The consistent contamination levels at Locations 29 and 33 suggest chronic pollution, potentially driven by long-term agricultural intensification and limited natural flushing due to impermeable clay-rich stratigraphy. These observations imply that contamination sources are dual in origin—Mn and Fe being predominantly geogenic and mobilized through redox reactions, while Cd and Zn are primarily introduced through anthropogenic activities such as agriculture and saltpan effluents. The integrated use of GIS mapping, hydrogeological interpretation, and statistical correlation presents a comprehensive framework to trace contaminant transport and seasonal accumulation dynamics.

Conclusion

This study provides a comprehensive and methodologically integrated assessment of groundwater contamination in Kadaladi Taluk, with a specific focus on seasonal variability, spatial distribution, and health risks associated with heavy metals. By employing Heavy Metal Pollution Index (HPI), Metal Index (MI), and age-specific Health Risk Assessment (HQ) alongside GIS-based spatial mapping, this research reveals both the intensity and complexity of groundwater contamination in a rural, semi-arid coastal context. Elevated concentrations of Manganese (Mn) and Iron (Fe) were observed in approximately 20% of groundwater samples across pre- and post-monsoon seasons, exceeding WHO47 standard limits of 0.1 mg/L and 0.3 mg/L, respectively. This is more comprehensive and detailed than previous regional evaluations, especially considering the seasonal comparison made possible by statistical correlation analysis and dual-phase sampling. The study identifies geogenic processes—particularly the weathering of lateritic and gneissic formations under reducing aquifer conditions—as primary contributors to Mn and Fe levels, especially during monsoonal recharge. However, post-monsoon cadmium (Cd) and zinc (Zn) surges indicate anthropogenic inputs from fertilizer use and saltpan discharges. Spatial hotspot analysis identified Locations 6, 24, 29, and 33 as zones of high contamination risk, with Location 33 recording the highest HPI (99.1) and MI (17.89) values.

The health risk assessment revealed that children are disproportionately vulnerable, with HQ values exceeding 2.0 in some areas, indicating serious non-carcinogenic risk, while adult HQ values remained below critical thresholds. These results highlight the significant influence of monsoonal hydrology on metal mobilization and redistribution, as shown by the formation of post-monsoon metal correlations, particularly the strong Cd–Mn linkage. This is supported by moderate to strong inter-metal correlations (e.g., Mn–Fe, Cu–Fe), underscoring the interaction between sedimentary geochemistry and seasonal pollutant migration pathways. The paired sample t-test confirms the seasonal variance for specific metals, notably Copper (p = 0.002), justifying the need for temporal groundwater quality monitoring frameworks. Based on these findings, the study concludes that institutionalized, seasonally responsive monitoring programs are essential under decentralized governance frameworks, particularly to manage monsoon-driven contamination spikes.

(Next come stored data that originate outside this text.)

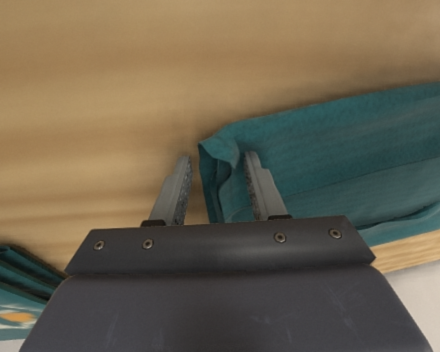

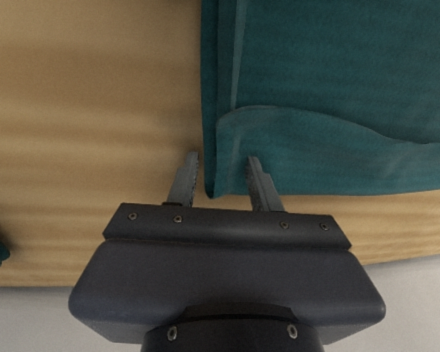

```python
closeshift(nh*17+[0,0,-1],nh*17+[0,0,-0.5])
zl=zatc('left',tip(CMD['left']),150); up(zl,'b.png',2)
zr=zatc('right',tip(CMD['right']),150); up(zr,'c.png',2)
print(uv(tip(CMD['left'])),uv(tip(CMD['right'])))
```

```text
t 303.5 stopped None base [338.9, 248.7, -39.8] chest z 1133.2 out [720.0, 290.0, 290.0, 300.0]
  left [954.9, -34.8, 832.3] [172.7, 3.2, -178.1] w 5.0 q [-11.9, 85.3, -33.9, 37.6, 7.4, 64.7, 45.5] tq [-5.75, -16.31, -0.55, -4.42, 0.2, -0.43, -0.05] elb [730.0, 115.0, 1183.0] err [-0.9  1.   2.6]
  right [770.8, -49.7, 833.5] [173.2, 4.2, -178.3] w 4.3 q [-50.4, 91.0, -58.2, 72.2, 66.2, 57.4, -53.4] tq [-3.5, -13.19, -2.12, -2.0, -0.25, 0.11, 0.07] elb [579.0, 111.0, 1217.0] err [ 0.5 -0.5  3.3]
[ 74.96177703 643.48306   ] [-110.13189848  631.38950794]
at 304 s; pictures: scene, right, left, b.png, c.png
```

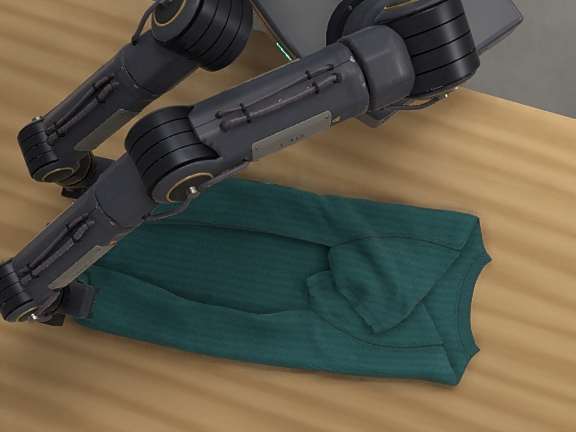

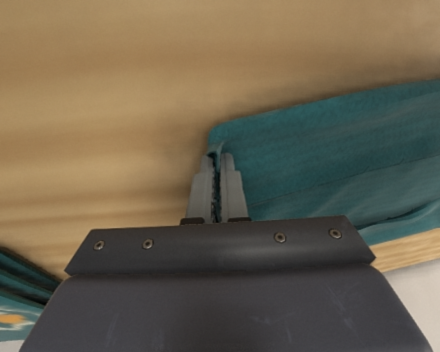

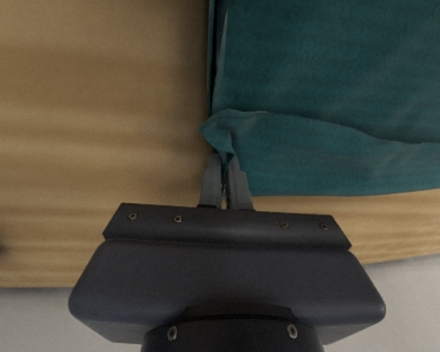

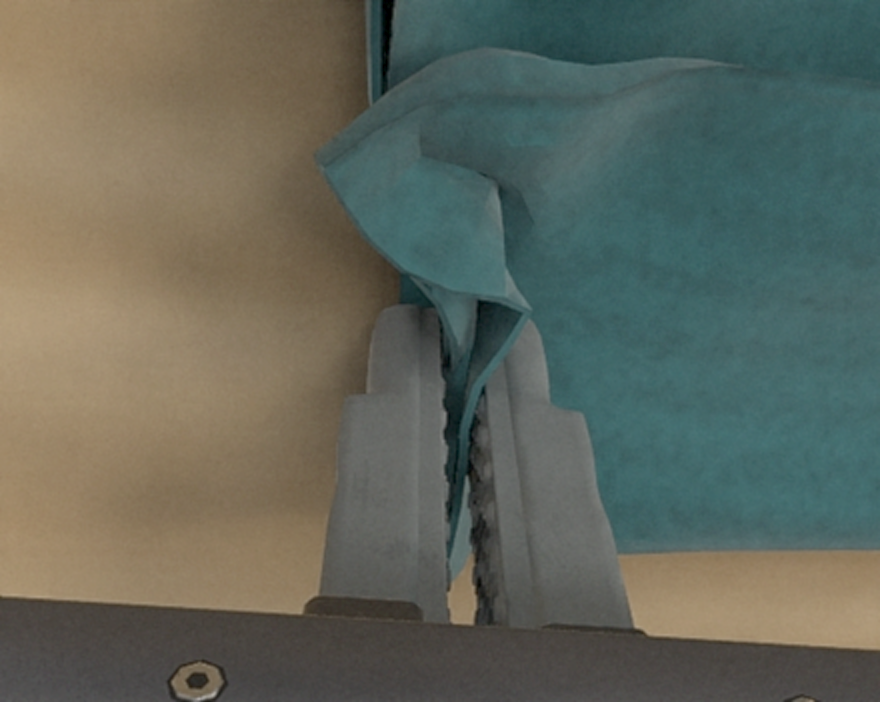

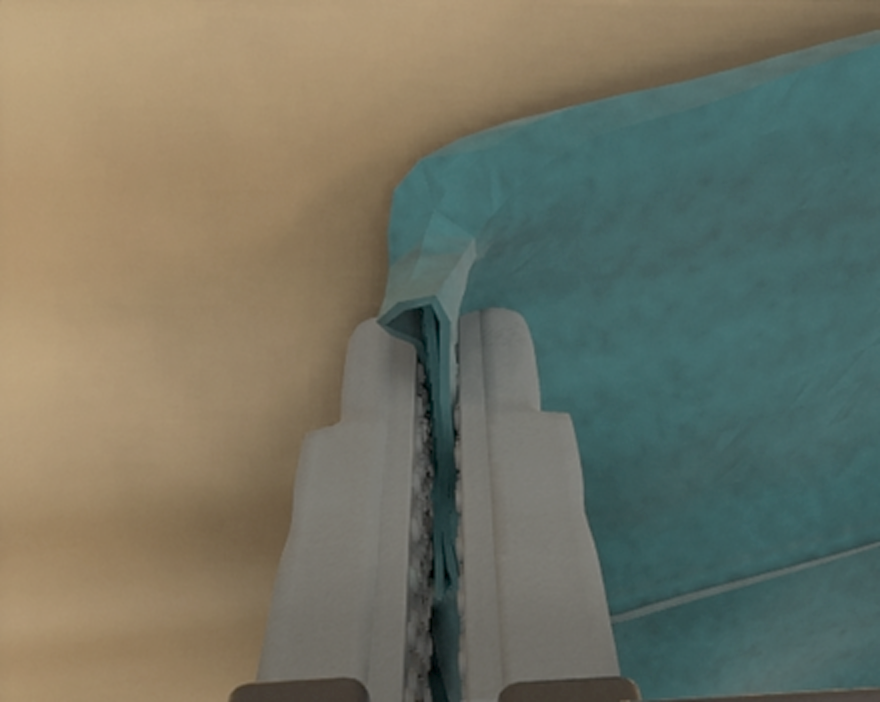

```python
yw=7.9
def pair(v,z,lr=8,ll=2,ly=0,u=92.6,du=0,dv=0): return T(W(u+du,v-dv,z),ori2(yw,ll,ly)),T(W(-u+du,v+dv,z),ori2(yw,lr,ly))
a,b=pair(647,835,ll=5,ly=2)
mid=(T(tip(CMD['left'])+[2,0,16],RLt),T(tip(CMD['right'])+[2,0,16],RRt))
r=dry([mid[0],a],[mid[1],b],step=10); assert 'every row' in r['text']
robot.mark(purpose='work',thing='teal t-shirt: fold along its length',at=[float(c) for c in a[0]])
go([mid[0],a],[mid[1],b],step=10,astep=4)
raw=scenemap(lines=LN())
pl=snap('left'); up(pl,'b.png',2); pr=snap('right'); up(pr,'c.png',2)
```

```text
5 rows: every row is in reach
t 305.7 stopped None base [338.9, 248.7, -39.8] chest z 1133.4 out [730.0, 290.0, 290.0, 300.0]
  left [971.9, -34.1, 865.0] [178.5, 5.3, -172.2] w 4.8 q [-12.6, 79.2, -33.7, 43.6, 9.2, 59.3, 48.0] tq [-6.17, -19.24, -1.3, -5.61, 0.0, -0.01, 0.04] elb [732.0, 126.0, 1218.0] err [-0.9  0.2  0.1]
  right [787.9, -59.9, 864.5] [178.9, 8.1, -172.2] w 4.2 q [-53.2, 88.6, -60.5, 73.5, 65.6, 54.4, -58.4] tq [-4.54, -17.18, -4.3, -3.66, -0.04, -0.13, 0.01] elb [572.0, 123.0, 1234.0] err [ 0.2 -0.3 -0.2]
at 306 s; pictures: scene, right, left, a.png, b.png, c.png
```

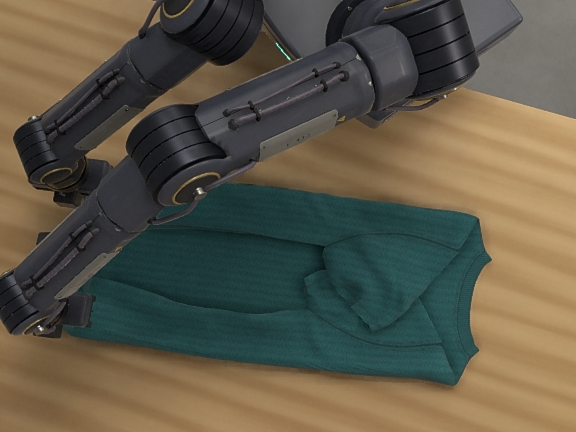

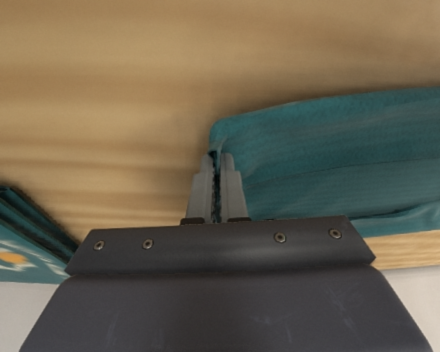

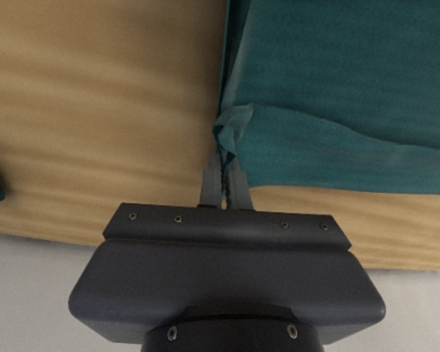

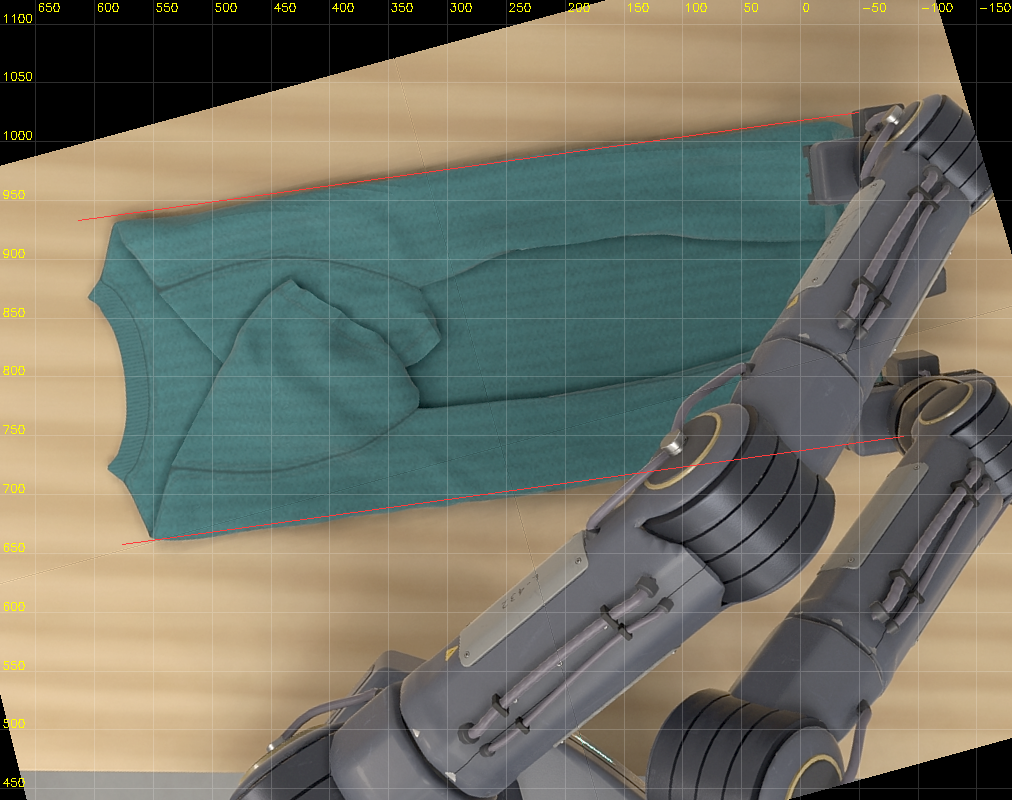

Immediate mitigation should prioritize installing point-of-use filters—aeration and rapid sand filtration for Fe, and activated alumina or ion exchange for Mn—in high-risk villages such as Locations 31, 32, and 33. School-level interventions, such as filtration units and water safety protocols, are recommended to safeguard children’s health. Long-term policy actions must include regulated agrochemical use, afforestation in recharge zones, and managed aquifer recharge (MAR) structures, informed by the GIS-based spatial distribution maps generated in this study. Finally, this research addresses a critical regional and thematic gap in groundwater studies by combining spatial, seasonal, and health risk dimensions in an underrepresented rural coastal setting and offers a replicable framework for groundwater monitoring in other monsoon-influenced, semi-arid regions. Future work should expand the temporal dataset to assess interannual variability and incorporate dermal and food-chain exposure routes for a more comprehensive understanding of heavy metal risks.